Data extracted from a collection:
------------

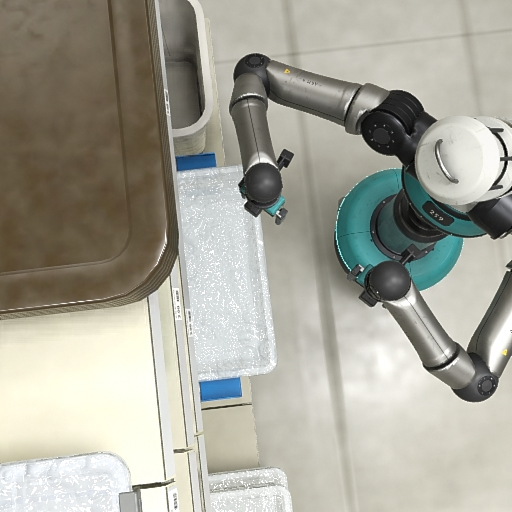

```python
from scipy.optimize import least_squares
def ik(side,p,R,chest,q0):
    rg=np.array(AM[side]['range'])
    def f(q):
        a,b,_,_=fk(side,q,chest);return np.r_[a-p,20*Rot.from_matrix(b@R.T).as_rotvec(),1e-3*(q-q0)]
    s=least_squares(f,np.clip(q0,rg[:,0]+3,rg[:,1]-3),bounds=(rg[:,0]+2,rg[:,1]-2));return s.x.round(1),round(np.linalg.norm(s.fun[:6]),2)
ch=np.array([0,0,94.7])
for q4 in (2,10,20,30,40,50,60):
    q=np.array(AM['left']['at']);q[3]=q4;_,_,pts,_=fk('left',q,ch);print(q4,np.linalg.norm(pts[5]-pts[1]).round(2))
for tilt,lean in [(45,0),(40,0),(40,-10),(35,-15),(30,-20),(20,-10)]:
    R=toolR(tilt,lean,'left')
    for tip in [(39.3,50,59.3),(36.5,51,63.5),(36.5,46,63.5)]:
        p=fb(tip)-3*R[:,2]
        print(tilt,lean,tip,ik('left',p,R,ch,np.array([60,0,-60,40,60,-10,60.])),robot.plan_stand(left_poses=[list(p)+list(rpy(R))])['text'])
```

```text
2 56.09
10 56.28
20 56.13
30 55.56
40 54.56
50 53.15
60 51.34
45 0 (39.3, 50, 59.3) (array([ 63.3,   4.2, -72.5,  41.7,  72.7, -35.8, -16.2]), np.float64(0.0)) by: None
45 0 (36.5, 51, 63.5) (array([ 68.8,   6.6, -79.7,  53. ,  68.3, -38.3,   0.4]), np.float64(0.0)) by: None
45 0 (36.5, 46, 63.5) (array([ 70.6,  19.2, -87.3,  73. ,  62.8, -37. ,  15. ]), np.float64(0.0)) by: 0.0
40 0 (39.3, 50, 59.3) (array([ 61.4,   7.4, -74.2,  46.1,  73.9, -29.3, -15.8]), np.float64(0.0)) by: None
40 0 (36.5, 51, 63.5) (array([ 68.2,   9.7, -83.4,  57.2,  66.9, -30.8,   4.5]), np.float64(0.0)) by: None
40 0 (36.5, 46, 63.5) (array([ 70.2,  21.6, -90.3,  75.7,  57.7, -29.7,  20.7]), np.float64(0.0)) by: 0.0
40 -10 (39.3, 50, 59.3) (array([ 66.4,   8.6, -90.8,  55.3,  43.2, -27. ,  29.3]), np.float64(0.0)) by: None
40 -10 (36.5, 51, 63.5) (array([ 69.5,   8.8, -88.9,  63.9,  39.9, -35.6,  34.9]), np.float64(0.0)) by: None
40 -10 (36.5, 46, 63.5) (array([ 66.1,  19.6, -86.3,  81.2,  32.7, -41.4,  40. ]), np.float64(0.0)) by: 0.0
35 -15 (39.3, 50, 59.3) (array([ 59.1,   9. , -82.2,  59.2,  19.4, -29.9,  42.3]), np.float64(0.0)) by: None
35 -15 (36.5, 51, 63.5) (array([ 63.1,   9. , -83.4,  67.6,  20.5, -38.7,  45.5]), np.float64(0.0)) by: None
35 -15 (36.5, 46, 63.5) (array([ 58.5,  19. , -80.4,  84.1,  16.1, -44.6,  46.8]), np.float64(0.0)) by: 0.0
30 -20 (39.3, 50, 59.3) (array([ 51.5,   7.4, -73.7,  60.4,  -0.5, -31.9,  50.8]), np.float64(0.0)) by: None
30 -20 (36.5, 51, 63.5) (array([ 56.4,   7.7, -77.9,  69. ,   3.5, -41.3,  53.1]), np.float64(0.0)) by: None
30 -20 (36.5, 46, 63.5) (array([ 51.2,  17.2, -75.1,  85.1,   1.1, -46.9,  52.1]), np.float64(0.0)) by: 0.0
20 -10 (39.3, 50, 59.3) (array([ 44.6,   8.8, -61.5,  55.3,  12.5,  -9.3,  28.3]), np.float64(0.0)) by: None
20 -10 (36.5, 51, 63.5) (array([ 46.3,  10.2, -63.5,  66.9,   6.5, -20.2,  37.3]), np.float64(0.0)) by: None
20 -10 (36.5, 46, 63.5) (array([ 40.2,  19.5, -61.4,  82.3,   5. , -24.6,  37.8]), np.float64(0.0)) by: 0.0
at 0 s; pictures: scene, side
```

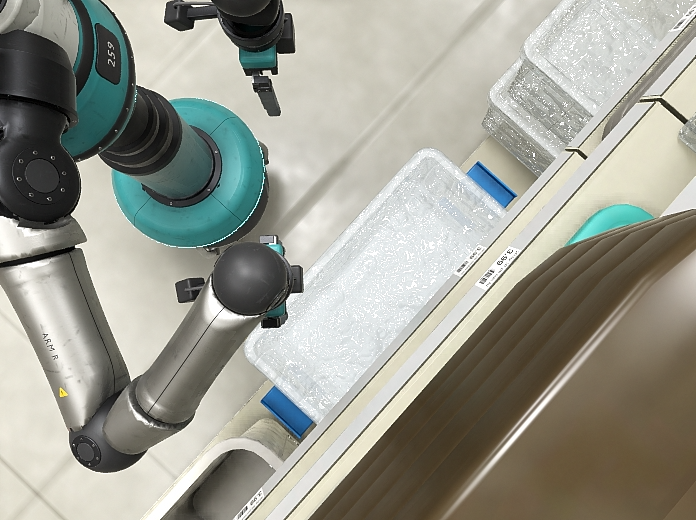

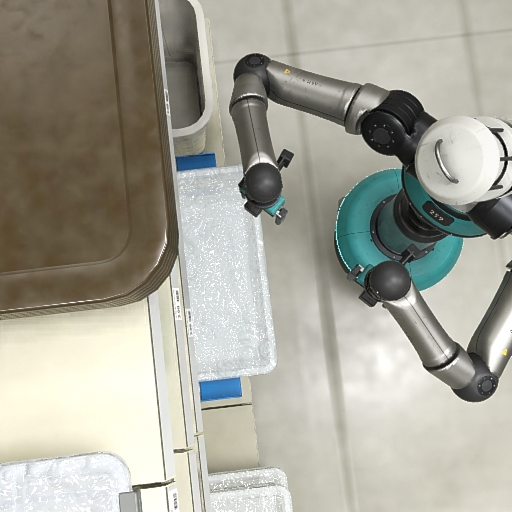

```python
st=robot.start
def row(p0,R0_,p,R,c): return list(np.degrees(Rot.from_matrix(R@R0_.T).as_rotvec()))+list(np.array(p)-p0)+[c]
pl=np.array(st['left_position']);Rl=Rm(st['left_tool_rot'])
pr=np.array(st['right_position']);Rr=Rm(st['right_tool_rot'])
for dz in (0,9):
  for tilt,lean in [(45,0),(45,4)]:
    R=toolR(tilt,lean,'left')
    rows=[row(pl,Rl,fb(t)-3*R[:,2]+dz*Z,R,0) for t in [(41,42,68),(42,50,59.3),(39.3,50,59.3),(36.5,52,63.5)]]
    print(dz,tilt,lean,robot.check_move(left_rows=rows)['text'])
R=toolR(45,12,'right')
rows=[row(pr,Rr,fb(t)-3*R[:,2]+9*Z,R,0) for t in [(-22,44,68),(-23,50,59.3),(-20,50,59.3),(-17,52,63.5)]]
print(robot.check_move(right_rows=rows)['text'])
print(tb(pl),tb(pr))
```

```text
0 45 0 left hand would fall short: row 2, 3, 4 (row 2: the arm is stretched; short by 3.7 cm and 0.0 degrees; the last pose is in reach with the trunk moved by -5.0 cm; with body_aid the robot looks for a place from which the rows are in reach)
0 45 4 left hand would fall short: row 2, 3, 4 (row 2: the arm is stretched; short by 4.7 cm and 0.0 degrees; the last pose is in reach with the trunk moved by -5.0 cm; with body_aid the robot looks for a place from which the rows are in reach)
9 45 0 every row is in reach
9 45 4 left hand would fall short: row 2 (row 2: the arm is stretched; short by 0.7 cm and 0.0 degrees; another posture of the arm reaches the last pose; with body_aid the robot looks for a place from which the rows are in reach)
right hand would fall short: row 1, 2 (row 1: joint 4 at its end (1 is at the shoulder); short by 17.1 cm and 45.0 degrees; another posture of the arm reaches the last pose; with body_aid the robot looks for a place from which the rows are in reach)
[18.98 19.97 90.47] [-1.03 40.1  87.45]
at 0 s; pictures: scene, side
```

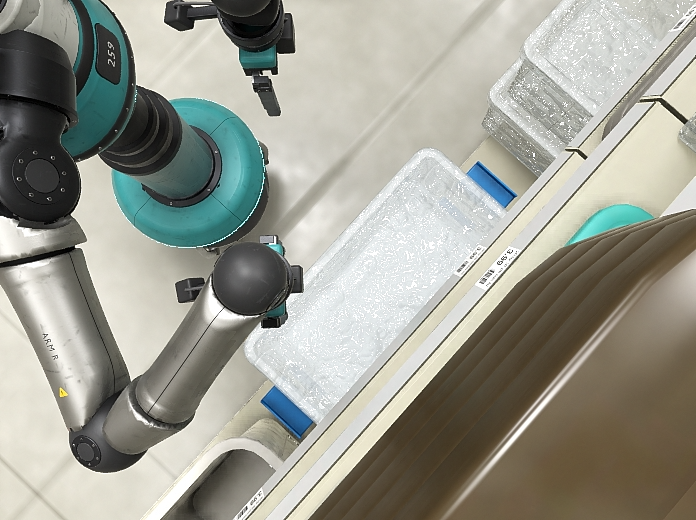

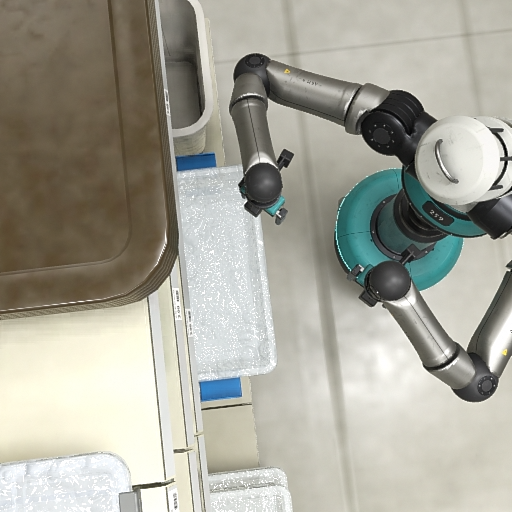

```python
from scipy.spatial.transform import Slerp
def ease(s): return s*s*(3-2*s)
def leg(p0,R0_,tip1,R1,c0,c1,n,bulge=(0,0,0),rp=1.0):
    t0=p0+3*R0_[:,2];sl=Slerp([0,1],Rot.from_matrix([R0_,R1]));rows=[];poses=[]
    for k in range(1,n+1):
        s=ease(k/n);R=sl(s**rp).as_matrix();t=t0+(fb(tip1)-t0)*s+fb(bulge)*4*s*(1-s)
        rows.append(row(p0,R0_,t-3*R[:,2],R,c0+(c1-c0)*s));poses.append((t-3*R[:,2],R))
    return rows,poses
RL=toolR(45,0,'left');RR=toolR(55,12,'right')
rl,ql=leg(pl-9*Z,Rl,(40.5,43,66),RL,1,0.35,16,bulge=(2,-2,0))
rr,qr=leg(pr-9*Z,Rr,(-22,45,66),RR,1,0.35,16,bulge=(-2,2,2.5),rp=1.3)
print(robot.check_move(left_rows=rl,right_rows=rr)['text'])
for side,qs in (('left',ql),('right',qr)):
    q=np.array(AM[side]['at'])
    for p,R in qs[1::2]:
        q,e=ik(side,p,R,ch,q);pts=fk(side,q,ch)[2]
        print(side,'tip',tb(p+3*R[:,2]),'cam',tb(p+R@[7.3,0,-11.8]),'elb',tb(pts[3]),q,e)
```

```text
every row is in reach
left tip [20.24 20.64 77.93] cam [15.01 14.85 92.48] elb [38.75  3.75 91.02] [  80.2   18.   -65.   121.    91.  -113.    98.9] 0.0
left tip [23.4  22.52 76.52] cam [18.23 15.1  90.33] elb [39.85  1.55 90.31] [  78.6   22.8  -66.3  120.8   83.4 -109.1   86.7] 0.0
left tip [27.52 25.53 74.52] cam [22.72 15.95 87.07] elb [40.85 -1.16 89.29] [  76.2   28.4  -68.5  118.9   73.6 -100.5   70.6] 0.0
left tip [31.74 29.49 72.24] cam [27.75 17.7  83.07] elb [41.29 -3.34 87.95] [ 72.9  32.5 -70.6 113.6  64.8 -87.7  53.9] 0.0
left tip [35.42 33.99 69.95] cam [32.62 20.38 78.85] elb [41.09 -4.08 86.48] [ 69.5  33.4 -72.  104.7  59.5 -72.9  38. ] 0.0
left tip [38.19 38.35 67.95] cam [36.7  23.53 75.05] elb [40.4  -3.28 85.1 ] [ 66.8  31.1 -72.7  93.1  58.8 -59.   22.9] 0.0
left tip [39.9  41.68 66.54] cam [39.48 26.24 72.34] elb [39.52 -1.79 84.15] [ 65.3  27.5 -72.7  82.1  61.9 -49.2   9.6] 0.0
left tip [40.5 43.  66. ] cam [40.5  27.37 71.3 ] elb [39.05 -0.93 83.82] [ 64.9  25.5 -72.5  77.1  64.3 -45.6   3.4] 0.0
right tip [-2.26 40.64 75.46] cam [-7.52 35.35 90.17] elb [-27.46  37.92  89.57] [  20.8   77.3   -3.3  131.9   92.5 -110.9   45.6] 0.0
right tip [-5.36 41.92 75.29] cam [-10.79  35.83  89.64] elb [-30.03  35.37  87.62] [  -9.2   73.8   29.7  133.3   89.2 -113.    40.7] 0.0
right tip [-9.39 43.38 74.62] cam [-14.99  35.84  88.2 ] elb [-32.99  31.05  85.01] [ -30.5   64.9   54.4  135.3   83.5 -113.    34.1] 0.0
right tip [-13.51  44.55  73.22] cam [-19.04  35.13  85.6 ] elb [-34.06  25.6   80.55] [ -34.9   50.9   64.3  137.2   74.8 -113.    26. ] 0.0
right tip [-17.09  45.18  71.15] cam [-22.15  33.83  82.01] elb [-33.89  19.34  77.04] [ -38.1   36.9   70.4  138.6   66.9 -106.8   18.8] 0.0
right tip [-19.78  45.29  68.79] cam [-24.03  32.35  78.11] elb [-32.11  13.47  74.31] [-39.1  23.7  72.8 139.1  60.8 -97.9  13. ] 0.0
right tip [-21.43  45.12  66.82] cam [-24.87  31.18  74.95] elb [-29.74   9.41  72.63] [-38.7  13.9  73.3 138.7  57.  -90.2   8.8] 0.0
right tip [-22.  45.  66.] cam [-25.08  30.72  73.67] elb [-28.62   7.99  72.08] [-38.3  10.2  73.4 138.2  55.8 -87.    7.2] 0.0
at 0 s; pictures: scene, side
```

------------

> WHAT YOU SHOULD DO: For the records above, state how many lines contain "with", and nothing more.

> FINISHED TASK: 4